As a foundation in logical reasoning, it is a problem, the fallacy of appeal to ignorance is problematic because it is using an empty claim as a fundament that, due to its emptiness, cannot support any other claim or conclusion. This is and should be a problem for philosophers. In reality, though, as said, it is different. what can we make of that combination? How can we understand it?

What to make of that Difference?

appeal to ignorance

The rules for optimal functioning differ from an entrepreneurial mind to a philosophical one. Both follow different values and, therefore, different norms. The truth is more important in philosophical practice.
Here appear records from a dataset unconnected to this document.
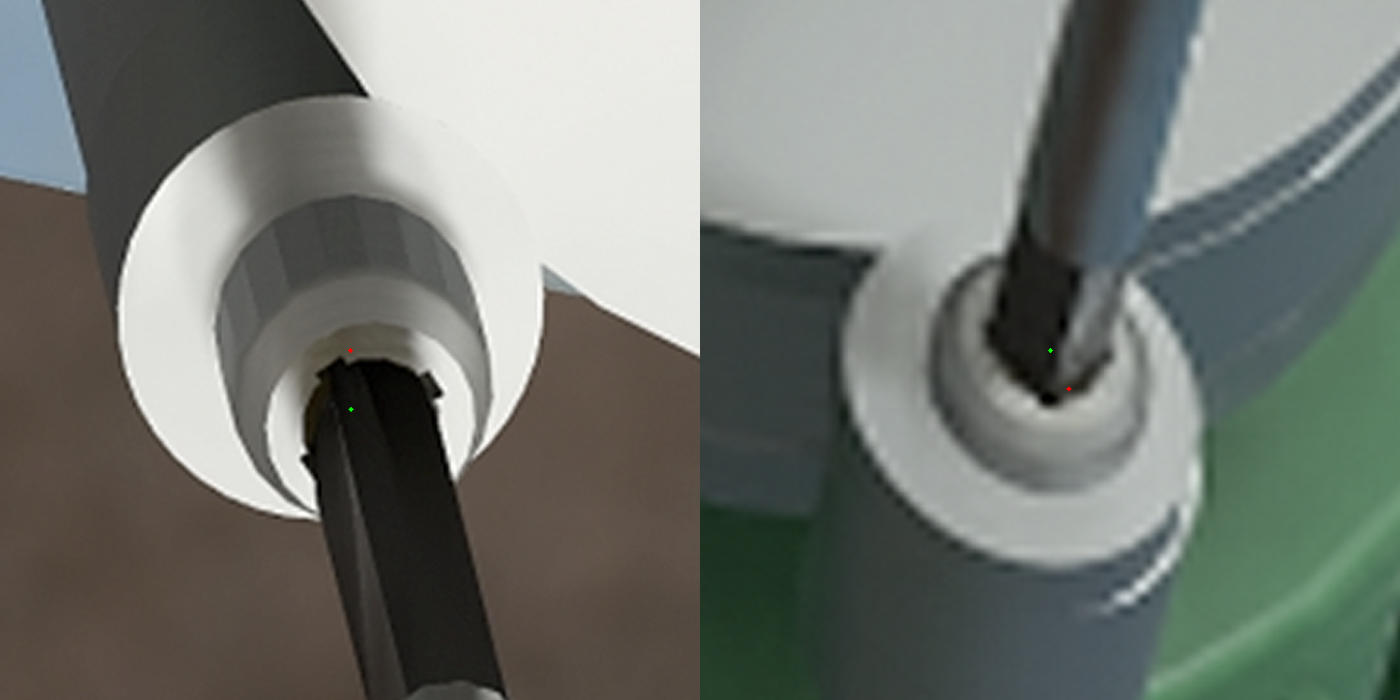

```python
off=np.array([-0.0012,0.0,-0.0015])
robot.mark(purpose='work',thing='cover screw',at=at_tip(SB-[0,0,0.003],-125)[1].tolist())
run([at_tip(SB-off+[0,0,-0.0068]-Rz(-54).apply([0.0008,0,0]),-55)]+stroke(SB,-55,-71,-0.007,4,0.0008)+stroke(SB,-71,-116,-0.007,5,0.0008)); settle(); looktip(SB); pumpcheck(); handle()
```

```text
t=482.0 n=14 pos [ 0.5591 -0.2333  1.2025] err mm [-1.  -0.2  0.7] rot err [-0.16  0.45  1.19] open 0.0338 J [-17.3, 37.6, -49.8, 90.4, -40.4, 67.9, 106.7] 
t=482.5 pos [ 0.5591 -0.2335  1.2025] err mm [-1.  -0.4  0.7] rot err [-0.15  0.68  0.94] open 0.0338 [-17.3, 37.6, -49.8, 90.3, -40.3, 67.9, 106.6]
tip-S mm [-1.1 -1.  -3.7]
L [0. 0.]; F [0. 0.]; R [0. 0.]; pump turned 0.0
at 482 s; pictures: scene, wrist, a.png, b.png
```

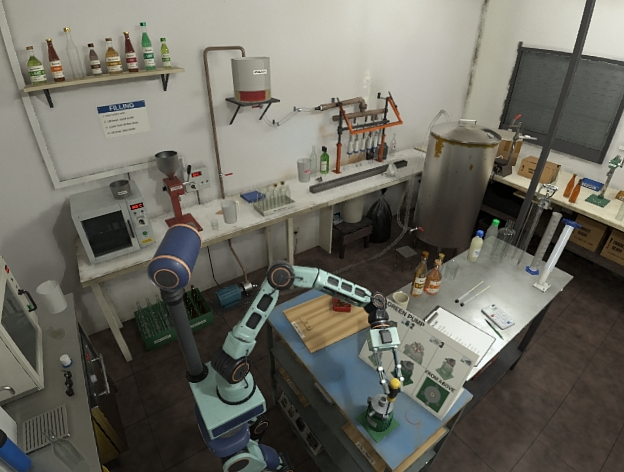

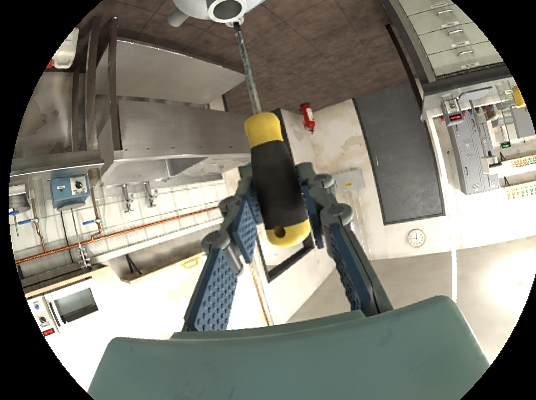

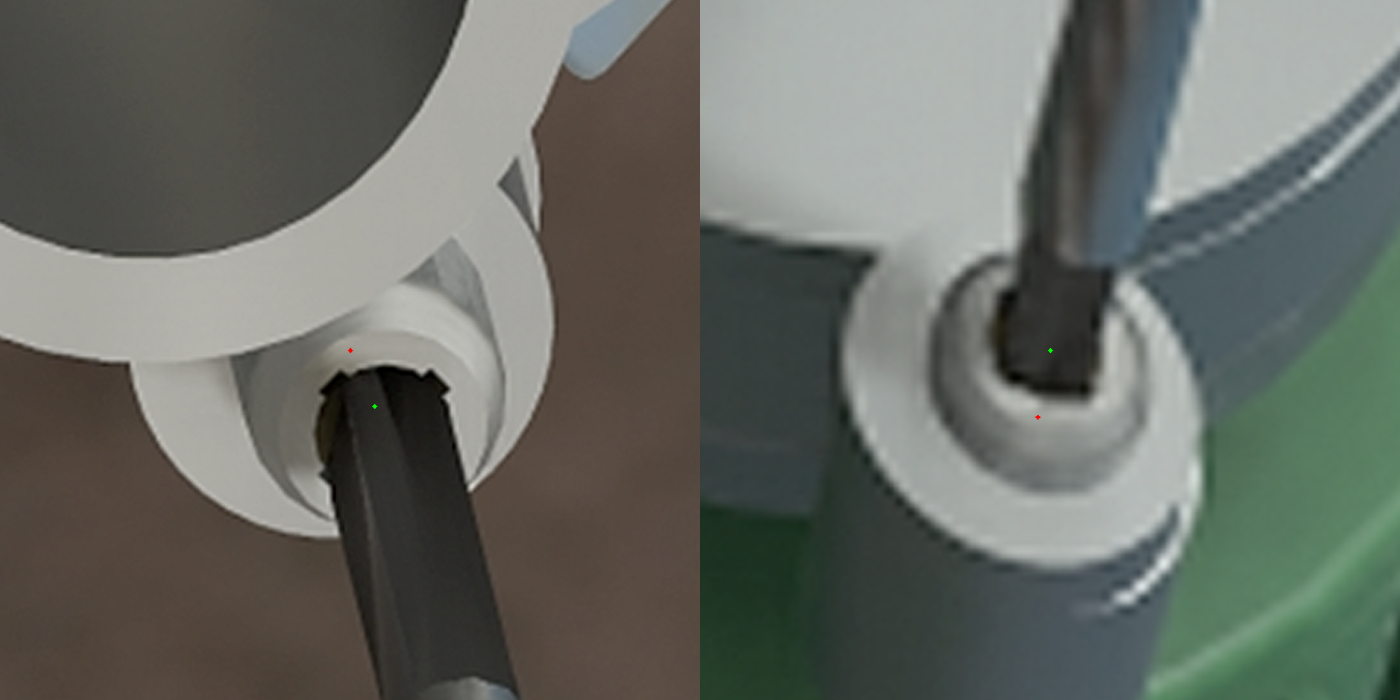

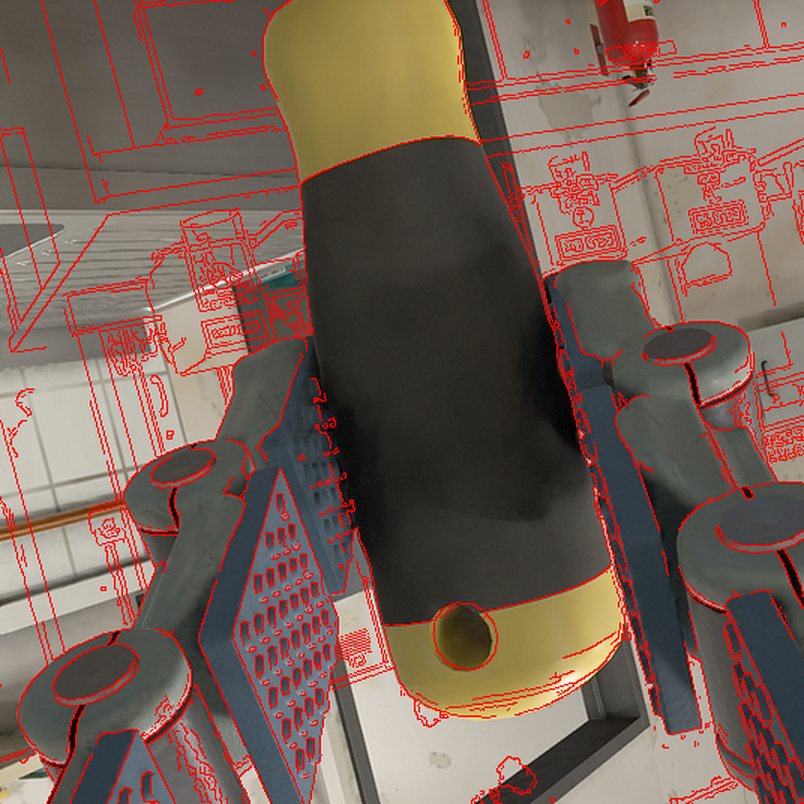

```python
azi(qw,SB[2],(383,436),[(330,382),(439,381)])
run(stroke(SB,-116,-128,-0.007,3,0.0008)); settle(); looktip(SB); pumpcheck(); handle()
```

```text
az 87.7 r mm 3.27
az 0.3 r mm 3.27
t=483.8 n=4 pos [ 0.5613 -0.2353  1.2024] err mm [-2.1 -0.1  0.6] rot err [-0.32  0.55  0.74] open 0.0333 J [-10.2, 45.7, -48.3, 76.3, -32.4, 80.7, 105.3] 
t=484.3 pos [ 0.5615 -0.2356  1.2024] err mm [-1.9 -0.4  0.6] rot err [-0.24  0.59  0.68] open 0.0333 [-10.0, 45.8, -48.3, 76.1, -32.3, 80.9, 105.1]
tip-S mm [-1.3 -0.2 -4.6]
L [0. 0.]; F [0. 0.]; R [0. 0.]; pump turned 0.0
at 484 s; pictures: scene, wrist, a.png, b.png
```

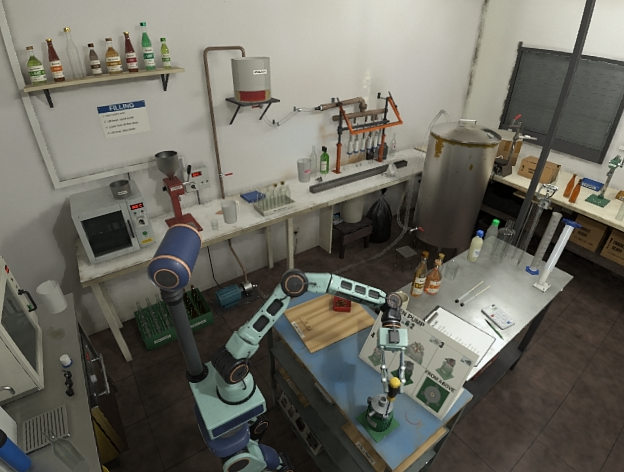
That is why logical flaws matter more there than to an entrepreneurial mind. For the entrepreneur, the fact that something has not been proven non-existent or impossible is a challenge to make it possible. As Nelson Mandela once said,

“It always seems impossible until it is done.”

Nelson Mandela

Thought Leaders are often entrepreneurs or at least innovative thinkers and professionals with a certain level of autonomy and independence. And that is when the different norms become exciting. What norms to follow when you are a thought leader and aim to develop a sense of wisdom and work based upon a well-thought-out vision? should you care about fallacies? Please continue reading to understand the power of the fallacies of wise leaders.

The power of the fallacies of wise leaders like Mandela

The power of the fallacies of wise leaders, like the appeal of ignorance, is what makes them leaders indeed! The fact that in their vision, they are meticulous in thinking it out, yet in aiming to realize the vision, they are not. They base their lives on faith, trusting to find a way to make it work. And that is an enormous benefit!

The dynamics of social reality simply differs from the system of ideas. Wise leaders need to be able to find their way in both worlds, but most of all need to know when to accept certain norms like leading. And this is what wise leaders and wise thought leaders do so well! They know when to be pragmatic and make things work until they work; and when to deepen their thinking and make sense of their logical criticism to refine their vision.

Once a vision is done, pragmatism should be domineering. This is the case when a practical question is at stake. Then when the vision again is under review, in times of reflection, logic should be followed.

This distinction can be called tautological, indeed, referring to itself and lacking a logical base in itself. That might be true, Yet when being bothered by it, one might be missing the essence of this blog. And that is that there are times to be meticulous in logic, looking for problems, and allowing your thoughts and ideas to develop further in a meaningful direction. Nevertheless, there are also times to not care about it, indeed we ensure to ‘commit the fallacy of appeal to ignorance’ oneself to make something work and create a meaningful impact with one’s idea.

Too little appeal to ignorance has caused the Gap between wisdom and impact

Distinguishing these norms from different people in different spheres for a longer time, a lifetime even has been the cause of the enormous gap between wisdom and impact in our contemporary world. The wiser ideas of philosophy only rarely touch the entrepreneurial reality indeed. Also, the other way around, the entrepreneurial spirit of finding opportunities to create impact lacks wisdom.